186 milyar avroluk yatırım birikimi: Alman yatırımcılar altyapıya odaklanıyor, ancak iç pazara değil

Uçurum geniş: Altyapı, Alman kurumsal portföylerinde bir varlık sınıfı olarak hızla büyürken, bu sermayenin çok azı yerel altyapıya ulaşıyor. Alman Alternatif Yatırımlar Derneği'nin (BAI) 111 kurumsal yatırımcının katılımıyla hazırladığı ve toplam varlıkları 2,3 trilyon avroyu bulan güncel altyapı raporu da bunu gösteriyor.

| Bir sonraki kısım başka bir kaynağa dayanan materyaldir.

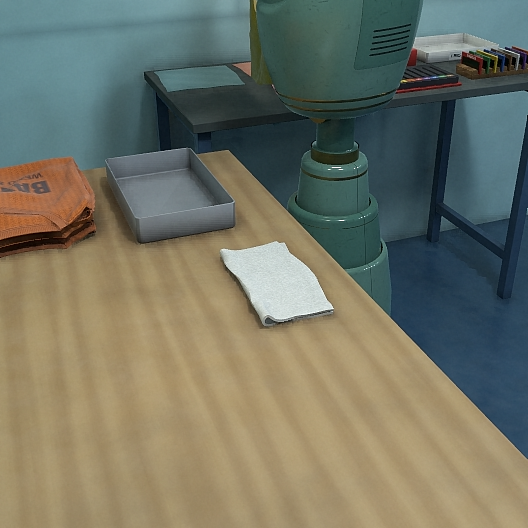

Rakamlar her şeyi anlatıyor. Ankete katılan yatırımcılar arasında, yüzde 85'lik bir onay oranıyla altyapı öz sermayesi, gayrimenkulün hemen ardından ikinci en popüler alternatif varlık sınıfı oldu. Altyapı borçları daha da dinamik bir şekilde büyüyor: Yatırımcı oranının yüzde 49'dan yüzde 59'a çıkması bekleniyor. Ancak sermaye akışı ağırlıklı olarak yurtdışına doğru gerçekleşiyor.

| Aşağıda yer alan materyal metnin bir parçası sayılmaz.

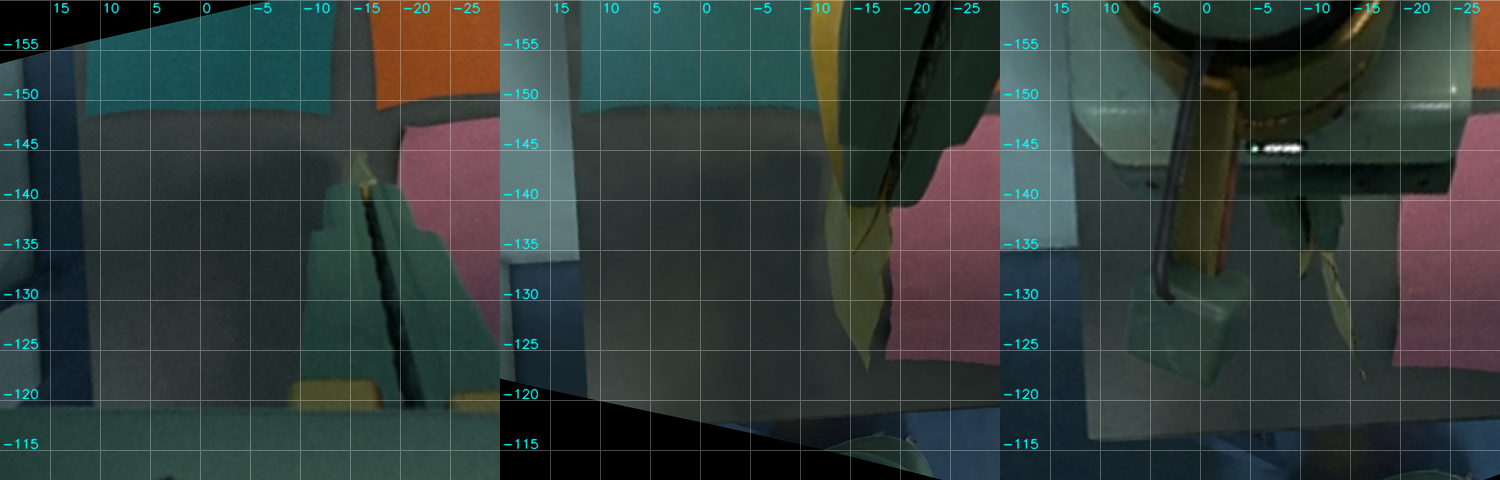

Alman yatırımcıların beşte dördü paralarını ağırlıklı olarak yabancı altyapı projelerine yatırıyor. Uzmanların "ters ev önyargısı" adını verdiği ve Alman mülklerinin geleneksel olarak hakim olduğu gayrimenkul gibi diğer varlık sınıflarıyla keskin bir tezat oluşturan bir olgu.
BAI'de piyasa analisti ve çalışmanın yazarı Florian Bucher, "Alman altyapısı, bu varlık sınıfındaki patlamadan şimdiye kadar çok az faydalandı" diyor. Sebepleri ortada: Çok fazla bürokrasi, çok az yatırım yapılabilir proje, çok az getiri ve çok yüksek risk. Huk-Coburg Asset Management'tan Maximilian Cosack, portföyündeki Alman projelerinin payının bu nedenle yalnızca yüzde 15 olduğunu açıklıyor.
Enerji dönüşümü umut ışığıAncak yenilenebilir enerji konusunda bazı şeyler oluyor. 2024'te yeni rüzgar türbinleri için verilen izin sayısı yüzde 85 arttı. Yatırımcıların üçte biri Almanya'ya ayrılan payı artırmak istiyor. Alışveriş listesinin başında yenilenebilir enerji (yüzde 77,5) ve dijital altyapı (yüzde 71,2) yer alıyor.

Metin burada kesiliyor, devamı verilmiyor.